Tuesday, August 02, 2011

Writing Reviews

Hooper, B. (2010). Writing reviews for readers' advisory. Chicago: American Library Association.

I've been poking through the professional collection at my library, which happens to reside in my office. I already reviewed "Crash Course in Reference," and now I've moved on to an area where I can use all the help I can get: reader advisory. I'm not bad at's just not an area of service that comes easily to me.

The main reason I chose this book, though, is because writing book reviews always feels like a chore to me. As a smart librarian - Kathryn Bergeron of the blog Reference Counterculture wrote recently, the reason she writes a lot of read-alike posts is because she hates doing them, and the best way to get over that hatred is to do it. I agree. I hate writing book reviews because I'm not that good at it. I will never get better unless I write more reviews. My library has a staff choices blog, and I try to write one a month. I also write a "what I've been reading" post monthly for this blog. I'd like to get better at it.

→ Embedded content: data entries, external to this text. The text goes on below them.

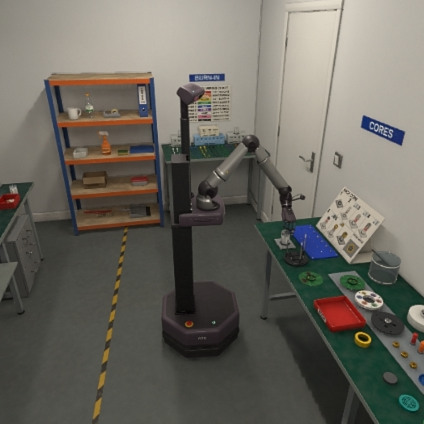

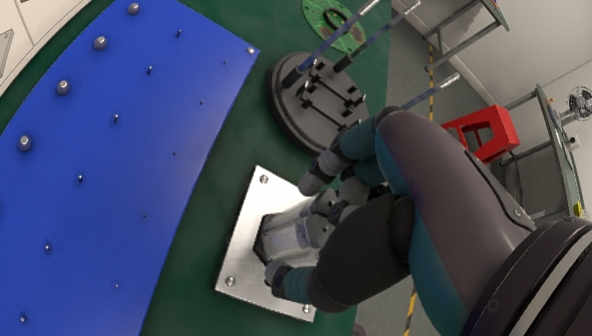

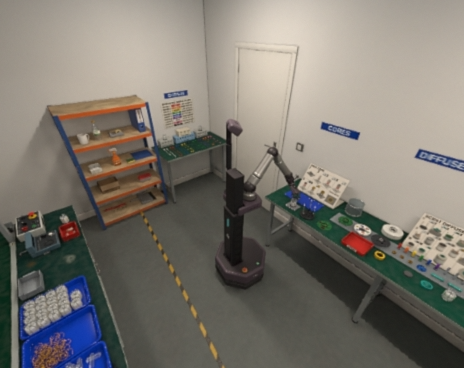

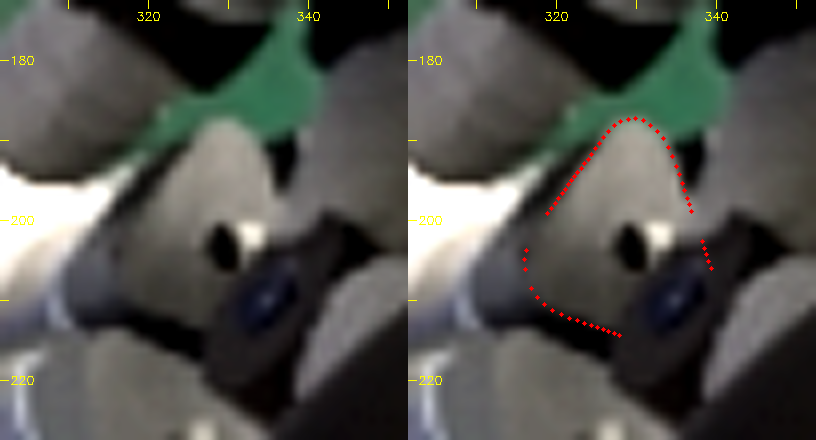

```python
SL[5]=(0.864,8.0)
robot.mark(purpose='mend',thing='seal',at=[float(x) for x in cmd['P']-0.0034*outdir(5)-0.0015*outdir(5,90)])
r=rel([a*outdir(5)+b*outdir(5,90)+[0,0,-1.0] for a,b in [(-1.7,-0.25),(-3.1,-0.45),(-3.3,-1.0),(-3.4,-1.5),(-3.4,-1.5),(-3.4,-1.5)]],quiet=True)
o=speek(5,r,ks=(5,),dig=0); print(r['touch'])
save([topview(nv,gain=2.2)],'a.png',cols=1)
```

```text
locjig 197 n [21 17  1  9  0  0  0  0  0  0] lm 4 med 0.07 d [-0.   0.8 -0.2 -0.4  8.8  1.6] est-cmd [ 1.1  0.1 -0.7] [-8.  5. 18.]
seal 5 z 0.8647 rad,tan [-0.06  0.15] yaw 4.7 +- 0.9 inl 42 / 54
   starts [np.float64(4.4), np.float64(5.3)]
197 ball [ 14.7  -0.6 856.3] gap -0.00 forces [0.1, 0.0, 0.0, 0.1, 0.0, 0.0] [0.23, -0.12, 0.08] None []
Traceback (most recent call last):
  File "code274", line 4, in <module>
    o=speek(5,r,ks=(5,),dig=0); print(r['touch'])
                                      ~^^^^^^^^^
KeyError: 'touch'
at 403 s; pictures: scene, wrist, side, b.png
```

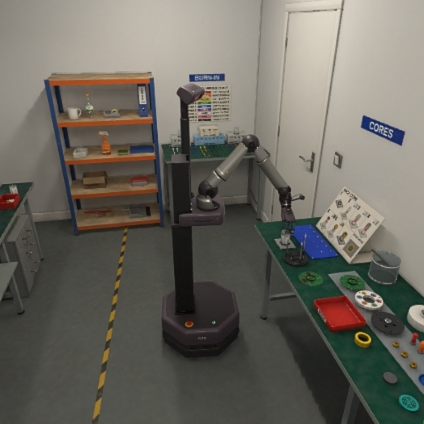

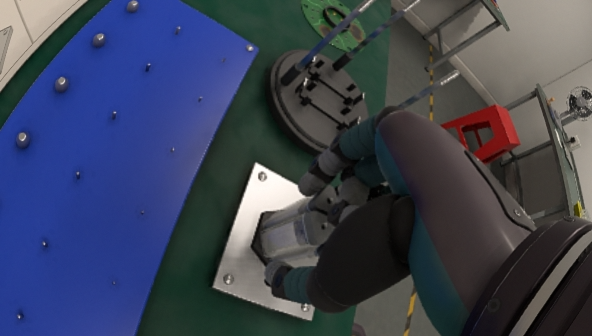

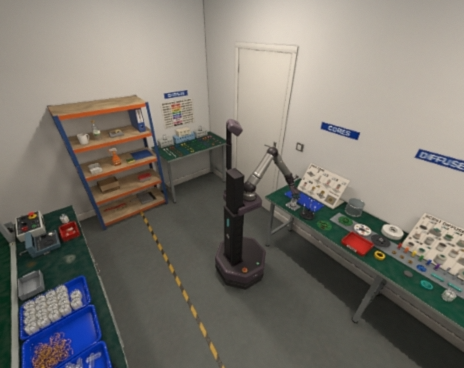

That's where this book comes in. The author is a reviewer for Booklist. He gives advice on how to write good reviews. It's a tiny book with practical advice. It's very easy to get through, and includes lots of examples. The best pieces of advice I picked up from this book are:

1. Every book review should tell the reader what the book is about and how good it is. Sounds simple, right? Here's how you do that:

2. Read critically, not just for enjoyment. Really pay attention to characters, plot, theme, setting, and writing style.

3. Be lively in your reviews. Use humor where appropriate. Match the mood of your review to the mood of the book.

4. Be critical, not cranky. If you have an opinion, share it. If that opinion is negative, that's ok, but be constructive and back up your point with examples. You can't just say "worst book ever" without explaining why.

5. Be generous. You can write a negative review, but if the book has any redeeming qualities, point them out.

6. Remember that you are reviewing someone else's work. They are the star here, not you. Don't overwrite and try to put the focus on yourself and your writing. Put the focus on the book. That's what the point of a book review is.